Parallèlement à mon activité de musicien, je décide de prendre des cours de guitare classique afin de comprendre la technique guitaristique et améliorer mon son.

Je m’inscris à l’Académie de guitare qui était administrée par Gilbert Imbar. Je devient l’élève d’ Antonio Membrado qui donnait des cours sporadiquement à l’Académie.

Le Maestro Membrado fut d’une gentillesse inouïe! Il a toute de suite compris que je prenais ses cours pour mieux comprendre la guitare mais sans aucune prétention de devenir concertiste. D’autant plus que je devais travailler pour gagner mon pain et payer mon loyer ( je n’étais plus sous la protection financière de mon père). Je remercierai toujours Antonio Membrado pour son indulgence et son acceptation de me donner des cours entrecoupés par d’absences dues au travail.  
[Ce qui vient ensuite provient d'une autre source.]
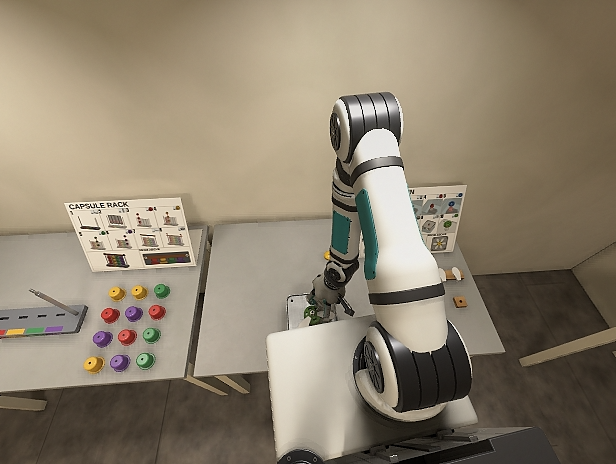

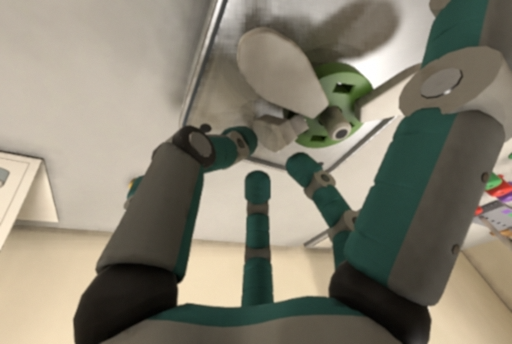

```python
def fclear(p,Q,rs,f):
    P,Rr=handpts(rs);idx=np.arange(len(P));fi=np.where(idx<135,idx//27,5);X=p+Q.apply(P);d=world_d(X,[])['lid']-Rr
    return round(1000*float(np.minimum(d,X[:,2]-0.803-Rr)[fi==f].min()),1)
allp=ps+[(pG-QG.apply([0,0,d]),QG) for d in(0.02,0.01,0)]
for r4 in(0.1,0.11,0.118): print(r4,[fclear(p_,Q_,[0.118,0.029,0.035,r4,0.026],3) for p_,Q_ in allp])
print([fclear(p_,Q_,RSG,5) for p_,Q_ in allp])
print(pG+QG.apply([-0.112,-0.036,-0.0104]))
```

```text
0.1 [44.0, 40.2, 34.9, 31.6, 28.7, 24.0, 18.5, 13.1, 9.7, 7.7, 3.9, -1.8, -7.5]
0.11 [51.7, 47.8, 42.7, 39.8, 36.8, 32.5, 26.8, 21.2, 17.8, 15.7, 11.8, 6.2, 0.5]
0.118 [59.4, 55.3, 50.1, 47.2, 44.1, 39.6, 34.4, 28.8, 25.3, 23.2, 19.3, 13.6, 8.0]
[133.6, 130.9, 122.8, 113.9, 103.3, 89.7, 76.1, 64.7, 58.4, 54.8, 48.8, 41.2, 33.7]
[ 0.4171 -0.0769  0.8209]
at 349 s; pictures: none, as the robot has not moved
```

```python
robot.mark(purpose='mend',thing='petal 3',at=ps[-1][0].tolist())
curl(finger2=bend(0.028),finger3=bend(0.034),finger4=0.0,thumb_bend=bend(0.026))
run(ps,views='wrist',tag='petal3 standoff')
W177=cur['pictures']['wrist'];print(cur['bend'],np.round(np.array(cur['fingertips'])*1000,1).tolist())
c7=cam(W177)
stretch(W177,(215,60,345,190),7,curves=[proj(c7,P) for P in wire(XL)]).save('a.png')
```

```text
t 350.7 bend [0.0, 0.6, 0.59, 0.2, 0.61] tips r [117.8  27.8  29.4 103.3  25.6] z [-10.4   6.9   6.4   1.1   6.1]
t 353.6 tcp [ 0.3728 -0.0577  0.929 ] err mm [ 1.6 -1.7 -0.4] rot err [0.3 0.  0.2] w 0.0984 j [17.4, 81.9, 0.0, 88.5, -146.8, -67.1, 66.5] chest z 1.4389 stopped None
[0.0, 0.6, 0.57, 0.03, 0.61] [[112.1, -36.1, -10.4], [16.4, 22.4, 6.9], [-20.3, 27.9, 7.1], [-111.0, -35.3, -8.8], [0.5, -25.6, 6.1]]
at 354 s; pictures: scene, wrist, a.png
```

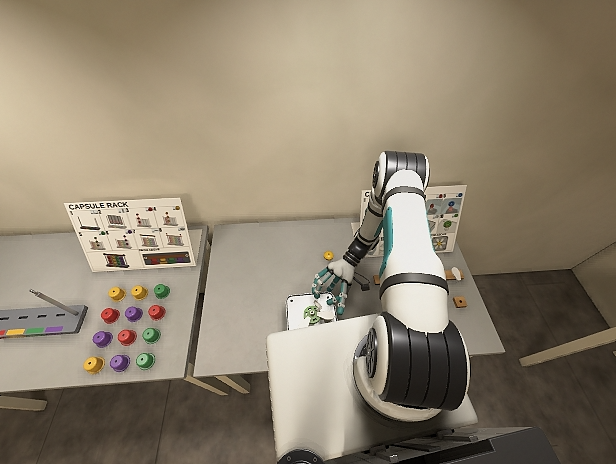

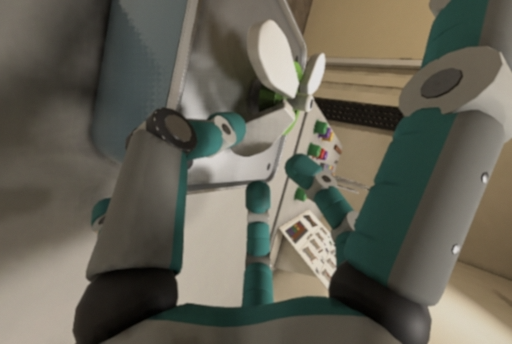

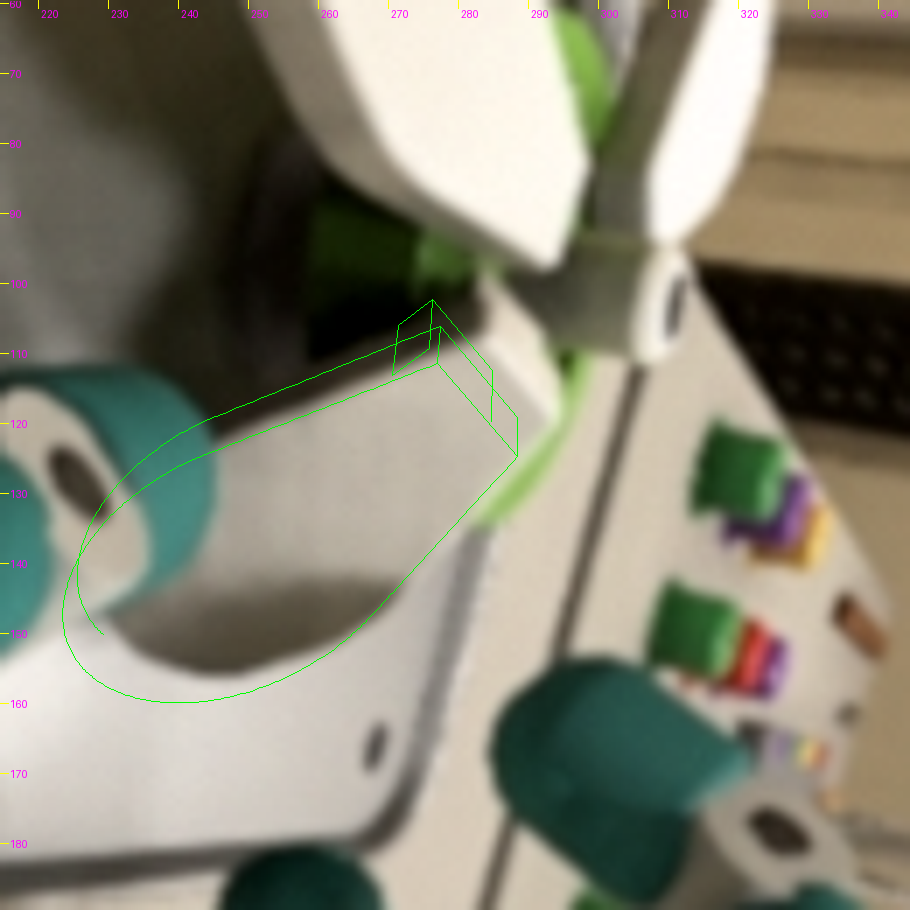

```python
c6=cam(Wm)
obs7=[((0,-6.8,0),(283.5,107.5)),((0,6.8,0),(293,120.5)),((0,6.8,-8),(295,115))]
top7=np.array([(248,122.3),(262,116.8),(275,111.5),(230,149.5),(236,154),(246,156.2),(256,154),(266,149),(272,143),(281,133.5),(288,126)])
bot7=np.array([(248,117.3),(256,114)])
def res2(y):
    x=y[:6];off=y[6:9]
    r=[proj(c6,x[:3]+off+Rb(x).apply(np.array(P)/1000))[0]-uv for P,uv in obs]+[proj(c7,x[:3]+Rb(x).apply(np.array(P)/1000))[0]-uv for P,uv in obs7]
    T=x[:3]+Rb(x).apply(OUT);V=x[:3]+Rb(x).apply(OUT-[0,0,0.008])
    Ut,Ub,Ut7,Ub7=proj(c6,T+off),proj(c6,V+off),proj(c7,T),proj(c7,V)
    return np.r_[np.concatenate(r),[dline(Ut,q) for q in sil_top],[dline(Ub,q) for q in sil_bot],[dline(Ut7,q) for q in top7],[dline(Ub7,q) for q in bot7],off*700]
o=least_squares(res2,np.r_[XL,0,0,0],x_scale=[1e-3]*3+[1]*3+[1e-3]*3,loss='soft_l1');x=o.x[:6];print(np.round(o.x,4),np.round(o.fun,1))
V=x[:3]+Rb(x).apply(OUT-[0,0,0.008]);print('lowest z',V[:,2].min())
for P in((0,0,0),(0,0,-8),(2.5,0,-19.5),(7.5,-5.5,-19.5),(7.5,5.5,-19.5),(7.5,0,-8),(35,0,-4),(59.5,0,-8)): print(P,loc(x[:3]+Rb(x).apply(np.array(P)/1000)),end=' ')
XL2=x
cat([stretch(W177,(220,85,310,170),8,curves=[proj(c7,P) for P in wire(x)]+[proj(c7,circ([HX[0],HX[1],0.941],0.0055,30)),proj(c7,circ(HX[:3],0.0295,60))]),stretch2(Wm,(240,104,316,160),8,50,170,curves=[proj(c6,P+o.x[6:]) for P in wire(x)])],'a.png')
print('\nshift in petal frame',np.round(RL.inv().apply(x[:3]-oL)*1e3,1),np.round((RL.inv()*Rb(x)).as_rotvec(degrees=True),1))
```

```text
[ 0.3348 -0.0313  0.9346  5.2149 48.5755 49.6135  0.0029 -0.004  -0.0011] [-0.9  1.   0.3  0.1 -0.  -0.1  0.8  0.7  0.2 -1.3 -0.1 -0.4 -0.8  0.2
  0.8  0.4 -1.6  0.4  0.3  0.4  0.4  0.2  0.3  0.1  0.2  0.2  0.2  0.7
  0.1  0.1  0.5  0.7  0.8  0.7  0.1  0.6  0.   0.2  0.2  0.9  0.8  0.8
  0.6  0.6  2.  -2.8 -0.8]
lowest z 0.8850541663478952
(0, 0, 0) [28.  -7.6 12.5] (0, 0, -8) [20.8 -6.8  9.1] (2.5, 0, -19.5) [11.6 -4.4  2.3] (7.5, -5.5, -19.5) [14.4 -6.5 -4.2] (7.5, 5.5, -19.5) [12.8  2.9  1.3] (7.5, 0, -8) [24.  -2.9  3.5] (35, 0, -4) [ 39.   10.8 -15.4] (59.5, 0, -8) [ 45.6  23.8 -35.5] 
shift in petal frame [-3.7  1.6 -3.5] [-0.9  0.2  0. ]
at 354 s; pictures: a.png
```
À cette même période, mon ami Claude Reva m’appelle et me demande si je veux partager avec lui la tâche d’écrire de la musique pour un documentaire. Le documentaire fut réalisé par Robert Bozzi et s’intitule Les immigrés en France – Le logement. 40 ans plus tard, je reprenais la musique du documentaire en l’adaptant pour 2 guitares sous le titre « Les immigrants ».

LE MEXIQUE

Au milieu de l’année 1971, mon père m’écrit pour me demander de le rejoindre au Mexique, qu’il a des contrats et des émissions de télévision déjà prévus pour moi en tant qu’auteur, compositeur et interprète et que je suis attendu par toute ma famille (ma famille libanaise). Le jour ou je suis arrivée mon atterrissage à la ville de Mexico, au moins 100 personnes m’attendaient à l’aéroport. C’était impressionnant et bouleversant en même temps. Mon père instantanément commença à me présenter chacune des personnes (oncles, tantes, cousins, cousines), mon frère Luis, son épouse Josefina et mes 2 neveux Josefina et Luis Antonio et Yemila, l’épouse de mon père. c’est à ce moment que j’apprends que Yemila qu’il m’avait mentionné depuis toujours comme étant ma tante et qui était en réalité ma belle-mère. Ce fut une très longue journée pleine de turbulences dans ma tête… il m’était impossible de retenir tous les noms de chacune et chacun et cela m’a gêné durant un certain temps. Pour revenir sur sa femme Yemila ; peu de temps après l’avoir connue et côtoyé, j’ai découvert en elle un être rempli d’amour, toujours prête à accueillir. Elle ne disait jamais du mal de personne… une sainte! Je lui garde une grande affection et une énorme admiration pour son attitude envers la vie ; mon père l’ayant délaissée avec 1 enfant, 25 ans plus tard, alors qu’il décide de retourner au Mexique pour s’occuper de sa mère, elle l’accueille à bras ouverts et accepte de vivre à nouveau avec lui et sa mère sous aucune condition. En 25 ans, elle ne s’était jamais remarié et n’a jamais eue aucune relation avec un autre homme. Elle a été et restera la maman que j’espérais avoir depuis toujours.

Les semaines qui suivirent furent remplies d’invitations dans chaque maison de la parenté libanaise. Tout le monde m’accueillit avec une grande générosité (en même temps, j’étais la curiosité du moment…le petit français!!!).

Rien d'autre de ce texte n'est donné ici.